とまあ、何年か前に、大見えを切ろうとしたのですが、一向に計画が進行する気配はありません。

近く(もしかしたら数日後)、伊平屋島での調査を終えた後、黒島にもヘツカリンドウ(黒島に分布するか否かは不明)の探索に行くかも知れないので、となれば、たぶん7回目の渡航となります。これまでの6回のうち、最初の3回はツクツクボウシの鳴き声調査、後の3回はトカラアジサイの調査です(大半は、トカラ列島口之島とセット)。最初に渡島したのは1980年だったように覚えています。平均して4~5年に一度の割合で訪れていることになります。

最初の渡島時に印象に残っていることのひとつは、船が陸地に接岸出来ず、牛と共にクレーンでつり上げられてボートに移動し、上陸したことです。それから30年が経ち、船は直接港に接岸出来るようになりました。でも、集落は小さく、宿や商店も僅かしかないことは、30年前と変ってはいません。最も変化があったのは、島中に“分不相応な”、まるで山岳ハイウエィーとも言うべき立派な道路網が張り巡らされた、ということでしょうか(その話については、項を改めて考察してみたいと考えています)。

その“山岳ハイウエィー”の一角から、小さな沢(島の北面の中里川源流)を詰め、最高峰・櫓岳622mを中心とした主稜線を縦走する「自然観察路」が作られています(以前は、全く道のない山の急斜面をしゃにむに登って、稜線に達したのです)。原生林の中に細い(でもしっかりした)トレイルが切り開かれている以外は、特に人為的な手は加わっていない、気持ちのよいトレッキングコースで、「あなたのお気に入りのフールドは?」という質問を受けた時には、迷わずここを挙げることにしています。

ハラン(広義のユリ科植物で、オモトなどにやや近縁?)の野生状態での分布地は、宇治向島、黒島、諏訪瀬島の3か所。
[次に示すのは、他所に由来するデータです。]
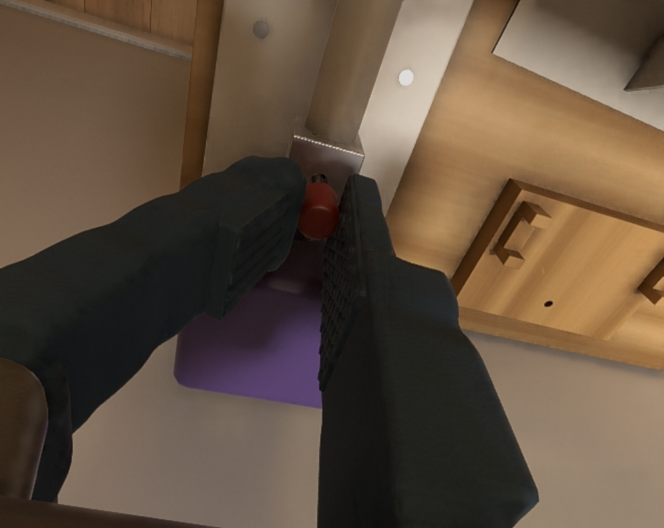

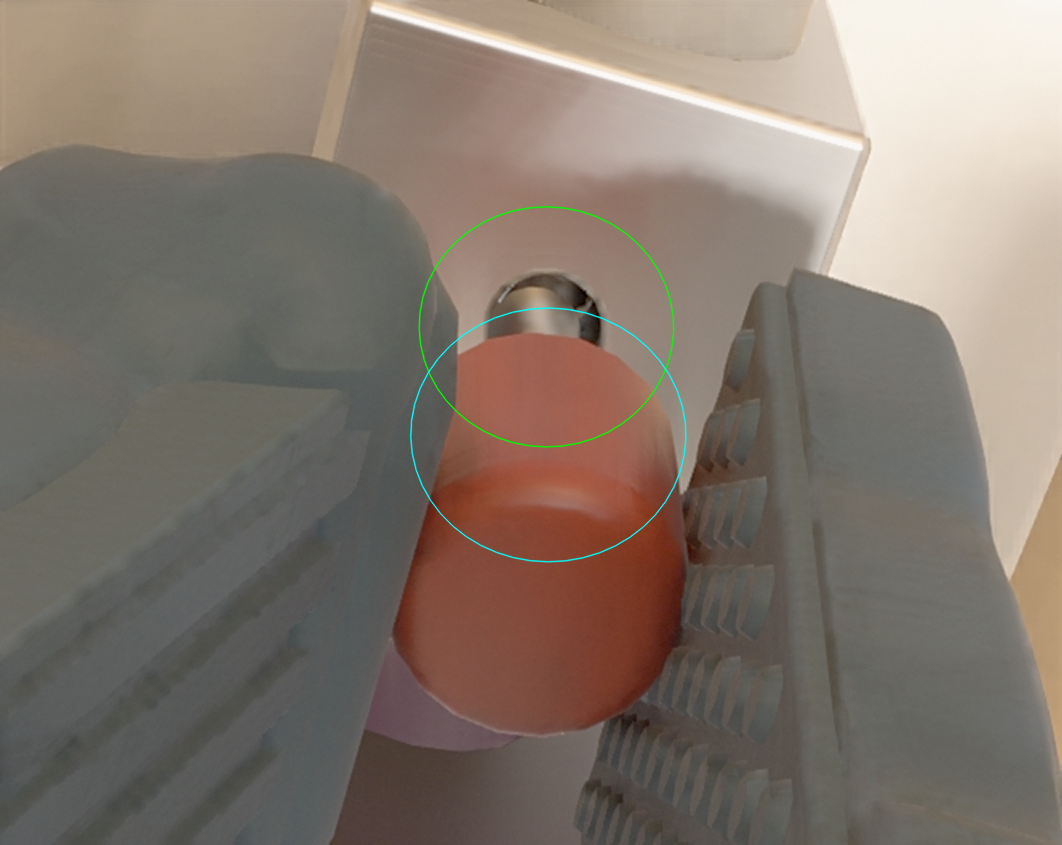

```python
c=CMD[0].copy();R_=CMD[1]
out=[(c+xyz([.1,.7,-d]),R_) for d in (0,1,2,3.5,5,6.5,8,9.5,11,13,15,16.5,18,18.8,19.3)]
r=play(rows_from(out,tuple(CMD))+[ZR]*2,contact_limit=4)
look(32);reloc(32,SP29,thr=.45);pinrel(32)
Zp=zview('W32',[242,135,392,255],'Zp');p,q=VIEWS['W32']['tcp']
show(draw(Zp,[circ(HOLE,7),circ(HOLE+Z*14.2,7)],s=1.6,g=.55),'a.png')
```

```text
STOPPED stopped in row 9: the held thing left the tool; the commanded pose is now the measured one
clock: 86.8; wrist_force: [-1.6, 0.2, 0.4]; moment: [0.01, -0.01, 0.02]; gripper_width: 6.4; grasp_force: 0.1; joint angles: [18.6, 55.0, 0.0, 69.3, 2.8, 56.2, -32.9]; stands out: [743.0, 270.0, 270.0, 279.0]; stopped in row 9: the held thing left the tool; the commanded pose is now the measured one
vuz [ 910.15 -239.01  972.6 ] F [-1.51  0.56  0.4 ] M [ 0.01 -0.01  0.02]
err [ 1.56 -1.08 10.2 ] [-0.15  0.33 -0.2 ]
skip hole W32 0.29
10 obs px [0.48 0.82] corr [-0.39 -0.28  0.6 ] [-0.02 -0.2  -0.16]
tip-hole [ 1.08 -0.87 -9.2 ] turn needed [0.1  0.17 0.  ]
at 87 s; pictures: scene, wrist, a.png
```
花は極めて地味(ほぼ褐色)で、カンアオイのように、地面すれすれに咲くようなのですが、僕はまだ、野生状態では出会ったことがありません。黒島山上部雲霧帯の原生林の林床を、ちょうど本土のササ類のように、一面に群落を成していることからも、明らかに在来の野生原植生であると思われます。
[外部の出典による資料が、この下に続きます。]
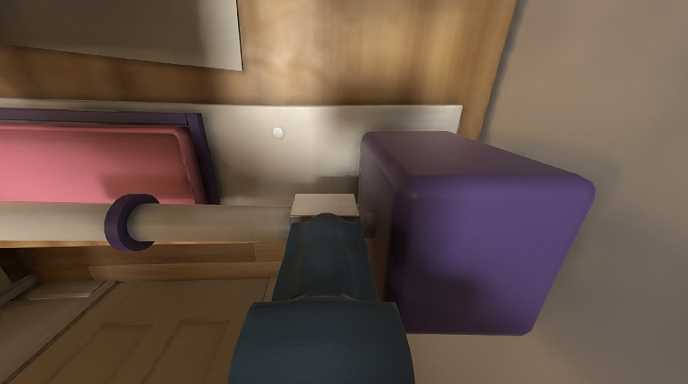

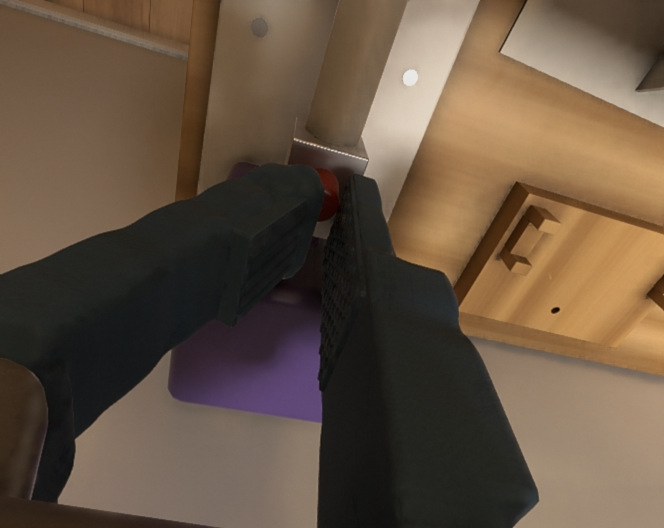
一帯は、屋久島と共に分布南限を成すアカガシ林で、巨大なオオタニワタリが、あちこちの樹の幹や枝に着生するなどして、トロピカルなイメージが醸し出されています。でも、仔細に観察すると、ハラン以外の多くの植物も、一癖も二癖もある不思議な存在で、この島独自の植生を構成していることが分かります。

●スズタケ:ササ属としての分布南限(スズタケ属として独立の属を設置する見解もある)。【→屋久島のヤクザサはヤダケ属(ちなみに西表島のコザタケササはメダケ属)】。
*黒島の低地帯を広く覆うササは、メダケ属のリュウキュウチクです。

●トカラカンアオイ:三島~トカラの固有種。【→オニカンアオイ、クワイバカンアオイ】
*分布域の島々は、成立以来ほかの大陸島と繋がったことがないと思われ、なおかつ、それぞれの島と島の間は、深い海溝で閉ざされていることから、なぜ島と島をクロスオーバーして分布するのか、大きな謎と言えます。
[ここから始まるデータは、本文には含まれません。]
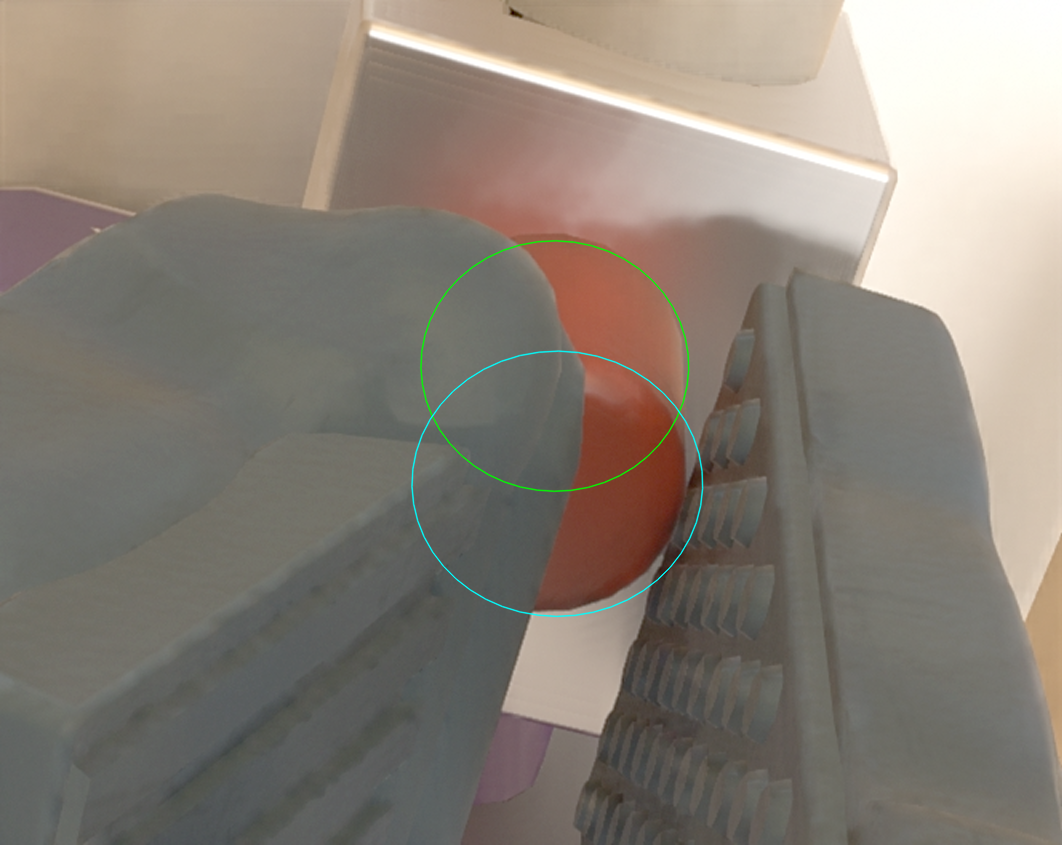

●オキナワテイショウソウ:分布北限種。トカラ、奄美、沖縄、八重山の各島、台湾を経て、東シナ海対岸の沿海部に至ります。【→ホソバハグマ、キッコウハグマ】*本種のように、屋久島には分布せず、黒島や口永良部島や口之島などの“トカラ火山列島”にのみ分布する植物や動物・昆虫は、かなりの種数に登るはずです。

●トカラアジサイ:分布北限種。黒島から、口永良部島、トカラの各島、(奄美大島には産せず)徳之島を経て、沖縄本島の西北部に位置する伊平屋島(ちょうど今、僕が滞在しているところ)に至ります。【→ヤクシマコンテリギ、コガクウツギ】*なお、ほかに黒島産の野生アジサイとしては、ヤマアジサイ(屋久島、種子島とともに、分布南限)と、タマアジサイ(地域固有変種トカラタマアジサイ、種を大きく捉えれば、南=台湾、北=本州中部に隔離分布し、黒島は中間域に当たる)が知られてます。

●ビロウドカジイチゴ:別称ハチジョウイチゴ。伊豆諸島、西~南九州沿岸部、トカラ列島。【→リュウキュウイチゴ、ヤクシマキイチゴ】

いずれも、屋久島には産せず、それぞれ黒島には分布しない別の近縁種に入れ替わります(【→】)。

逆に、ツクツクボウシは、黒島産と屋久島が共通、一方、種子島産やトカラ列島産は、本州産と共通します。




アラカシ原生林中の小渓流の周辺。ハランのほか、スズタケ、トカラカンアオイ、オキナワテイショウソウ、ヤツデなどが見える。




ハラン(地域固有)、トカラカンアオイ(地域固有)、オキナワテイショウソウ(分布北限)、ツワブキ。後方の林床はスズタケ(分布南限)の群落。